而我,也从一个叱咤风云的商界新贵,变成了一个躲在暗处、靠窥探别人生活来获取慰藉的偷窥者。
我戒了烟,戒了酒。
我开始学着做饭,每天对着菜谱,笨手笨脚地煲汤。
然后,再小心翼翼地送到医院。
我把那个用木梳雕成的小脚丫,用红绳穿起来,挂在胸口,贴着皮肤。
夜深人静的时候,我会把它拿出来,一遍遍地摩挲。
仿佛这样,就能离那个无缘的孩子,更近一点。
我甚至开始去寺庙。
我这个曾经最坚定的唯物主义者,跪在冰冷的蒲团上,一遍又一遍地祈求。
不求她能原谅我。
只求她,和她的外婆,能平安。
…
转机,发生在一个大雪纷飞的傍晚。
那天,老太太的情况突然恶化,下了病危通知。
我看到徐念冲出病房,疯了一样地去按电梯,要去给老人买她最喜欢吃的城南那家桂花糕。
她大概是觉得,这是最后一面了。
她的手抖得厉害,电梯按钮按了好几次都没按亮。
整个人,都处在一种崩溃的边缘。
我再也忍不住了。
我冲了过去,从身后,抓住了她的手。
「我去!」
她回过头,看到是我,眼神里的死寂终于有了一丝波动。
那是一种混杂着绝望、厌恶和疲惫的复杂情绪。
「放开。」
「我去买,你在这里守着。」我的声音因为紧张而有些沙哑,「相信我,这一次,我不会再让你失望了。」
她死死地盯着我,看了很久。
久到我以为她会再一次把我推开。
但最后,她却只是慢慢地,松开了紧握的拳头。
我像是领到了一道圣旨,转身就往外跑。
大雪封路,车根本开不快。
我弃了车,在及膝的雪地里,深一脚浅一脚地跑。
我不知道自己跑了多久,摔了多少次。
我只知道,当我终于把那盒还带着热气的桂花糕,送到她面前时,我浑身上下,已经没有一处是干的了。
我把桂花糕塞进她怀里,一句话也说不出来,只能剧烈地喘息着。
她低头看了看那盒桂花糕,又抬头看了看我。
看了很久。
然后,她忽然开口,问了我一个毫不相干的问题。
「沈言,你还记得,我们第一次见面,你对我说的第一句话是什么吗?」
我愣住了。
记忆的闸门,瞬间被拉开。
那个下着小雨的午后,那个安静的茶馆里。
我借着酒劲,对她说:「徐小姐,你该知道,我心里有人,我这辈子都不会爱你。
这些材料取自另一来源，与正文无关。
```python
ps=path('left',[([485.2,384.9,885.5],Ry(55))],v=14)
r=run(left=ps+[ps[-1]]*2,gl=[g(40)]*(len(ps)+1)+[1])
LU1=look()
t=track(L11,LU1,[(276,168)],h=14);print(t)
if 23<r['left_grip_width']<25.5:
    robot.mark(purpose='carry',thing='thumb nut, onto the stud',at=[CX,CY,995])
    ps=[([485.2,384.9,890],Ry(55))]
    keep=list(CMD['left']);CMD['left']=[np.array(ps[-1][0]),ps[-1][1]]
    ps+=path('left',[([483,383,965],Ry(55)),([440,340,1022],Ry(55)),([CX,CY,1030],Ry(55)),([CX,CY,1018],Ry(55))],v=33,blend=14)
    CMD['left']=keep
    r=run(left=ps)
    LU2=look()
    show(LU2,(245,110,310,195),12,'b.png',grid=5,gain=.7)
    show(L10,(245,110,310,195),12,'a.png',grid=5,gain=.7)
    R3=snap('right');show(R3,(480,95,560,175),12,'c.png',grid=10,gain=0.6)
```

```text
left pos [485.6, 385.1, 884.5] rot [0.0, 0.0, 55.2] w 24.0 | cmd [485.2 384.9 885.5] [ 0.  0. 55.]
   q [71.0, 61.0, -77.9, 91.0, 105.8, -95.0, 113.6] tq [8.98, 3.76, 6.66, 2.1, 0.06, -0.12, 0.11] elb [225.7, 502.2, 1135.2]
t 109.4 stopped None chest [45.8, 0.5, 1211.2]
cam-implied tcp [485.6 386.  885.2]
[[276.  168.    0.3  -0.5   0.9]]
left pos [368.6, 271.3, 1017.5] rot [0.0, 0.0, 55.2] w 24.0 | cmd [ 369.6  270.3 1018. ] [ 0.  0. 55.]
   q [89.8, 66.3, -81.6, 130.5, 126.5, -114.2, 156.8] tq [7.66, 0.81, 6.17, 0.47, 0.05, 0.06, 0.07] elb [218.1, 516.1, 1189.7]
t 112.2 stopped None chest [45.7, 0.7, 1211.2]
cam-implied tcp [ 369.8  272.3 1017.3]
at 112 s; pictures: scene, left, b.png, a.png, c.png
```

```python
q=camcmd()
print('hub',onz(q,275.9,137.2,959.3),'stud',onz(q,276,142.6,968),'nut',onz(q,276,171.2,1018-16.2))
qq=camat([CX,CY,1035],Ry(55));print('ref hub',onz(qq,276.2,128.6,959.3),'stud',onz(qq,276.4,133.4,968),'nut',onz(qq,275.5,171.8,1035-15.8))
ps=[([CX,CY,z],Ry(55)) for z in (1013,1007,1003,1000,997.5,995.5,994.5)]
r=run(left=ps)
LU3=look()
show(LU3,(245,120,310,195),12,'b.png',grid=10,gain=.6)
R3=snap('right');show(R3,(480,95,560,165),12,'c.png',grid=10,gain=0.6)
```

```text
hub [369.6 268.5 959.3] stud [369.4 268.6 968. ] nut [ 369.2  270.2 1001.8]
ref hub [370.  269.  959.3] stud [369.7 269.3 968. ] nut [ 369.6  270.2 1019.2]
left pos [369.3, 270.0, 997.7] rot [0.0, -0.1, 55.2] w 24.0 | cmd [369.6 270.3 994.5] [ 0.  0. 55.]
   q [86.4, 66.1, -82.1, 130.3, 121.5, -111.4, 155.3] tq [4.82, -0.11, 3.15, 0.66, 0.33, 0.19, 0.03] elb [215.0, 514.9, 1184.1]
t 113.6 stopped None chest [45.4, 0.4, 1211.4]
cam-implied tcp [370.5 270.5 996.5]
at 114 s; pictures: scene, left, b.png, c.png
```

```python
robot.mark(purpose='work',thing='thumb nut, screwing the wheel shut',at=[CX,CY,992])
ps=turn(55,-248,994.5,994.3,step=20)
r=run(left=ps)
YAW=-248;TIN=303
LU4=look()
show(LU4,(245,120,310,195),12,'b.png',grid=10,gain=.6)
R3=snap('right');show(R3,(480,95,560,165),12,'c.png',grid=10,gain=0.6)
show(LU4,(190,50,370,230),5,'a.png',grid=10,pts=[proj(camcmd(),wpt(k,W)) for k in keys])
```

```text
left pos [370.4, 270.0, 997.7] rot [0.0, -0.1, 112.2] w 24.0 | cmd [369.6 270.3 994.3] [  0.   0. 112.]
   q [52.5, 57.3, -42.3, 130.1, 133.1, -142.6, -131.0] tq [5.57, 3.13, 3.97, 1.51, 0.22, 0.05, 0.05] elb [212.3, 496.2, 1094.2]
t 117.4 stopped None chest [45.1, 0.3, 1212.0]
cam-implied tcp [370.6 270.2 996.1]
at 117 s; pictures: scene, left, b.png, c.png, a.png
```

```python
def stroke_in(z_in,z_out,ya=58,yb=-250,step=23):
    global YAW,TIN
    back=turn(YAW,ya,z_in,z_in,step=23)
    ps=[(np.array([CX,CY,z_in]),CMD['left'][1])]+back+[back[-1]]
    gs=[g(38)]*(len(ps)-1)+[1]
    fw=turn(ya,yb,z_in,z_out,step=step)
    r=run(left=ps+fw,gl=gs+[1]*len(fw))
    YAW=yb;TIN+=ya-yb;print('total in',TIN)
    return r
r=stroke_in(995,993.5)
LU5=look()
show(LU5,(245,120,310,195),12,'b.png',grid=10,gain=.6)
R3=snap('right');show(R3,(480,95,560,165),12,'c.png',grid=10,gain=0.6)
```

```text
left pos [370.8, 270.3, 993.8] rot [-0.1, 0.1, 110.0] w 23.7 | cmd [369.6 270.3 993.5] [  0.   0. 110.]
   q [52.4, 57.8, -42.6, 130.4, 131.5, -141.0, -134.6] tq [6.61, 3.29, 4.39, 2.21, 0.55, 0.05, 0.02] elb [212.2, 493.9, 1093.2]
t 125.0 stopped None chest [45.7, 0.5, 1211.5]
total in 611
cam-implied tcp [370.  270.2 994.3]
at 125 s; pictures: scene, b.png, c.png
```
」
我以为,她会提起这个,来再一次地羞辱我。
可她却摇了摇头。
「不是这句。」
她说:「在你开口说这些之前,你问了我一句,‘你是徐念?’」
「我当时点了头。」
「然后,你看着我,笑了笑,说了一句,‘名字挺好听的’。」
我的心脏,像是被什么东西重重地撞了一下。
我完全不记得了。
我竟然,完全不记得自己说过这样的话。
「就是因为那句话。」她的声音很轻,像雪花落在地上的声音,「我才决定,嫁给你。」
「我当时想,一个男人,就算再混蛋,再不情愿,在第一次见面时,还能由衷地夸一句别人的名字好听。那他的本性,应该坏不到哪里去。」
「看来,是我错了。」
她说完,没有再看我。
她拿着那盒桂花糕,转身,走进了IC-U病房。
我站在原地,看着她的背影,泪流满面。
原来,我们之间,最初的开始,不是交易,不是算计。
而是一句,我早已遗忘的、微不足道的赞美。
而我,又是如何一步一步,把那个愿意因为一句赞美就托付终身的姑娘,逼到了今天这个地步?
…
老太太最终还是没有挺过去。
她是在那个雪夜,安静地走的。
走的时候,很安详。
徐念为她操办了后事。
整个过程,她平静得可怕。
没有哭,也没有闹。
葬礼结束的那天,她约我见了面。
在一家咖啡馆里,就像我们故事的开始。
她把一张银行卡,推到我面前。
「这里面,是你垫付的所有医药费。密码是你的生日。」
「我们两清了。」
我看着那张卡,没有去接。
我只是从怀里,拿出了那个用红绳穿着的小脚丫木雕。
「这个,给你。」
她看到那个木雕,瞳孔猛地一缩。
她接过去,用指尖轻轻地摩挲着。
过了很久,她才抬起头,眼睛里,终于有了一丝活人的气息。
「谢谢。」
这是她这几个月来,对我说的,唯一一句,不带任何情绪的话。
我知道,这是我们最后的告别了。
「以后……有什么打算?」我艰难地开口。
「离开这里。」她说,「去一个没人认识我的地方,重新开始。」
我点了点头。
也好。
离开我这个噩梦,对她来说,是最好的选择。
「我能……再问你最后一个问题吗?」我鼓起了所有的勇气。
她没说话,算是默许。
「如果……」
「我是说如果,时间能重来,回到我们第一次见面的时候。」
「你还会……选择嫁给我吗?」
她沉默了很久。
久到窗外的阳光,都从温暖变得有些刺眼。
最后,她站起身,拿起那个木雕,没有回答我的问题。
她只是看着我,很轻,很轻地说了一句:
「沈言。」
「再见了。」
然后,她转身离开,再也没有回头。
就像那场发布会一样,决绝,干脆。
我坐在那里,看着她消失在门口。
我知道,这一次,我是真的,彻底地,失去她了。
我的人生,在亲手把她推开的那一刻,就已经完成了所有的清算。
剩下的,不过是漫长的、没有尽头的,赎罪。